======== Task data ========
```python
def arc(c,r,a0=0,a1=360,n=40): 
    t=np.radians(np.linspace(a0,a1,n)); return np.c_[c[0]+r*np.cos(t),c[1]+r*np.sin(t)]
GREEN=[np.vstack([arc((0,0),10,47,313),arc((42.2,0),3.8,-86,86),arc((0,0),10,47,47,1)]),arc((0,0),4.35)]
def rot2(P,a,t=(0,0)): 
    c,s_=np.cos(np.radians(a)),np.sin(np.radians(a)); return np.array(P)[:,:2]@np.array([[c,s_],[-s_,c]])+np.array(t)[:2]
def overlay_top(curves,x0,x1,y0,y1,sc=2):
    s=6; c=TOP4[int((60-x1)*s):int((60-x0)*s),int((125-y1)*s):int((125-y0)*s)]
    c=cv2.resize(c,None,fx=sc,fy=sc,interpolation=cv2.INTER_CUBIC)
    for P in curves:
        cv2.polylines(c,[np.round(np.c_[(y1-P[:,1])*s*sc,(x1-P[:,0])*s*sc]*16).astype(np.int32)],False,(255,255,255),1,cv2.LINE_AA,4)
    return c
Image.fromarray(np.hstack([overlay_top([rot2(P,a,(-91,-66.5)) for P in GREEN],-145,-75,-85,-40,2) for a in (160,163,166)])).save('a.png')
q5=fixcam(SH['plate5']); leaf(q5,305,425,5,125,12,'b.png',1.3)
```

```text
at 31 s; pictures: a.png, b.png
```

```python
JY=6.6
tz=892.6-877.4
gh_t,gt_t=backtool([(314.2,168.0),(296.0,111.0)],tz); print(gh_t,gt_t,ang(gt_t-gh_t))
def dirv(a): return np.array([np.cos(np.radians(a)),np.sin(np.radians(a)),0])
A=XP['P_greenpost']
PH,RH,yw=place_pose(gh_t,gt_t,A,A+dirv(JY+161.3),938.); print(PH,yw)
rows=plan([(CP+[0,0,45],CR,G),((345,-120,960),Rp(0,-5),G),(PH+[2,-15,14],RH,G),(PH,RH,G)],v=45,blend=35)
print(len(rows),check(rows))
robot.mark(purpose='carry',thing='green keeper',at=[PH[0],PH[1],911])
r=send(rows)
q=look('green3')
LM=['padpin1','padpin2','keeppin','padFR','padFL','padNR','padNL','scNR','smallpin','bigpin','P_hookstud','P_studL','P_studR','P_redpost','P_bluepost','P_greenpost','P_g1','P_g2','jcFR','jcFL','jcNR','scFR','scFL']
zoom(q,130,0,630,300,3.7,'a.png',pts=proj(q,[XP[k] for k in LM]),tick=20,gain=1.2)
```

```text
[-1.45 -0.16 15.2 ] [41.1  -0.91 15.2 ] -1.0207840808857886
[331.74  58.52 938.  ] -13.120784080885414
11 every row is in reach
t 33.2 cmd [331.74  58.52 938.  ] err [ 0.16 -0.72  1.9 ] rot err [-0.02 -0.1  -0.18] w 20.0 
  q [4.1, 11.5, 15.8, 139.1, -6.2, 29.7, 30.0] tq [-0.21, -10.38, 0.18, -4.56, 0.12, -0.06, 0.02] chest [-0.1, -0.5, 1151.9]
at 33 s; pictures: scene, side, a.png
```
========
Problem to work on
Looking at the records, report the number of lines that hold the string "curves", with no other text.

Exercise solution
2